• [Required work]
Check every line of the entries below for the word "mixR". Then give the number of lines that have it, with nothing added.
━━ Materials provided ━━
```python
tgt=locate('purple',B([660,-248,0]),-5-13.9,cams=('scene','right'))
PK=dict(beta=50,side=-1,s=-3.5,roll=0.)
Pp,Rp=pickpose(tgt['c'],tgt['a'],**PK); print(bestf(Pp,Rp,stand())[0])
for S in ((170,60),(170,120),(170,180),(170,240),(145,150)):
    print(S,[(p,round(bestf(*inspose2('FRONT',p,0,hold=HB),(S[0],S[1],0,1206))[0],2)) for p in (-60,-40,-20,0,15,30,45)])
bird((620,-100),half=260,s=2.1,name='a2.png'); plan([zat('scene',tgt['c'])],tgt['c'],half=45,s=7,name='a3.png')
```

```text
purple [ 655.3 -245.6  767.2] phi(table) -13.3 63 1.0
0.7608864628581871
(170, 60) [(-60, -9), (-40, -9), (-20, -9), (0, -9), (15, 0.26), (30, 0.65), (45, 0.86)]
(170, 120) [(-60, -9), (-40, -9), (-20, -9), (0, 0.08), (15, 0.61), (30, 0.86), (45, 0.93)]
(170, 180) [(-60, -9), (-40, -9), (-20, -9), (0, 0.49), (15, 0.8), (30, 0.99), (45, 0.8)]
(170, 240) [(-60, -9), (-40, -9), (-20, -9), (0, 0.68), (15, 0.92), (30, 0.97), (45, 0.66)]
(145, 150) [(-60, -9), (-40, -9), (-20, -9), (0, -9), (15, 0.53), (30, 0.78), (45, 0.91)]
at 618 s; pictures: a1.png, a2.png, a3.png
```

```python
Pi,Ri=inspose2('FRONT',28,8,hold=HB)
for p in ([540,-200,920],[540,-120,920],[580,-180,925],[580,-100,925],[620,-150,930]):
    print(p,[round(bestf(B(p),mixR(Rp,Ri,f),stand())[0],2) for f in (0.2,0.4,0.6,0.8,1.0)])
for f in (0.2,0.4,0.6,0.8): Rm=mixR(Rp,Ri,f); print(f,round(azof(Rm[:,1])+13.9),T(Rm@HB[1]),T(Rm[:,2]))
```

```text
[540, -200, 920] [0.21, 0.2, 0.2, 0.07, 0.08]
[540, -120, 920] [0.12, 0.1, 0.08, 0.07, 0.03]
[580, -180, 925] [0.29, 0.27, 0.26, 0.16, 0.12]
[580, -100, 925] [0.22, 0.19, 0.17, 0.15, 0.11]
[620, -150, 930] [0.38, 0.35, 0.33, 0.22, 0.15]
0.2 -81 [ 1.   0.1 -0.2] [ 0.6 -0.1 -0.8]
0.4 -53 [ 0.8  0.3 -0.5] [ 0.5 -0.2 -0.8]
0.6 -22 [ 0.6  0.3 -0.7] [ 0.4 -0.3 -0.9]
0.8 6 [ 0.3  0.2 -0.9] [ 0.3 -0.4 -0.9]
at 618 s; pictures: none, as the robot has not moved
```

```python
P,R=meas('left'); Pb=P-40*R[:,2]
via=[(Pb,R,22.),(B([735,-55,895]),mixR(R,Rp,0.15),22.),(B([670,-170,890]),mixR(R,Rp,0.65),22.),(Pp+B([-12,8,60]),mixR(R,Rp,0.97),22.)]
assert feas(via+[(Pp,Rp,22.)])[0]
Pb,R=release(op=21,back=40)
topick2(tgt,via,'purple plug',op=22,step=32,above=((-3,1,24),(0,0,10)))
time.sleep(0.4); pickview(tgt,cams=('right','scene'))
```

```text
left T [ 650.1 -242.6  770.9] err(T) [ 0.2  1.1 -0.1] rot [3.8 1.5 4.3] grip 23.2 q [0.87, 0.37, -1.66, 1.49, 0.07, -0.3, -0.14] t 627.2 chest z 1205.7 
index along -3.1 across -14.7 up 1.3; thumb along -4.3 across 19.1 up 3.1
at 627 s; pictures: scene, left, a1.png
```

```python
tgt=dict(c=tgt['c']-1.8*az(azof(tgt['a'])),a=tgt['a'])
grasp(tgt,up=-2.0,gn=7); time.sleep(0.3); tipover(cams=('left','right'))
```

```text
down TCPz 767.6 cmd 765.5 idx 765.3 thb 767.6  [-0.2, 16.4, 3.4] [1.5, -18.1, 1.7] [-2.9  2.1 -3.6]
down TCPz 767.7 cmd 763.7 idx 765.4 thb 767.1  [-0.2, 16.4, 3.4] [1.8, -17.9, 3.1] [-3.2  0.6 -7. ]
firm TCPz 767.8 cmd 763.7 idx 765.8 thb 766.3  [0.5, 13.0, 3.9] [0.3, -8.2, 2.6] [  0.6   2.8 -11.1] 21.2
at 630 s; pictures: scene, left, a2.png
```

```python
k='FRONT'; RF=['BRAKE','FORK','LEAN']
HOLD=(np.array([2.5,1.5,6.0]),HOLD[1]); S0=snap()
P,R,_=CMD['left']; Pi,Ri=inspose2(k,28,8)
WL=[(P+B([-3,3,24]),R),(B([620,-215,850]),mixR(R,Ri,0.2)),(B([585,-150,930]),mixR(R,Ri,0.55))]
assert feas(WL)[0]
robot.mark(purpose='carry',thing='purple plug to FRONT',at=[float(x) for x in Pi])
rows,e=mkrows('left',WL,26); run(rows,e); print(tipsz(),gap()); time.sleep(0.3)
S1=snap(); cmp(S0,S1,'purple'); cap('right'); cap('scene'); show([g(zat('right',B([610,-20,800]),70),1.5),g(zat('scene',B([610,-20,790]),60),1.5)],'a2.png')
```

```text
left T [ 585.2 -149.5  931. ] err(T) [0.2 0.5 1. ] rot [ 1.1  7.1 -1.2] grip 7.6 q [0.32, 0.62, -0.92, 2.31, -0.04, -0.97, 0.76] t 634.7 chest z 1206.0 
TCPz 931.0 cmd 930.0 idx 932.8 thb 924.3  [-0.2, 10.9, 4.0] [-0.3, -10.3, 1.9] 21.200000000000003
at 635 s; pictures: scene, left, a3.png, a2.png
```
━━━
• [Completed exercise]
4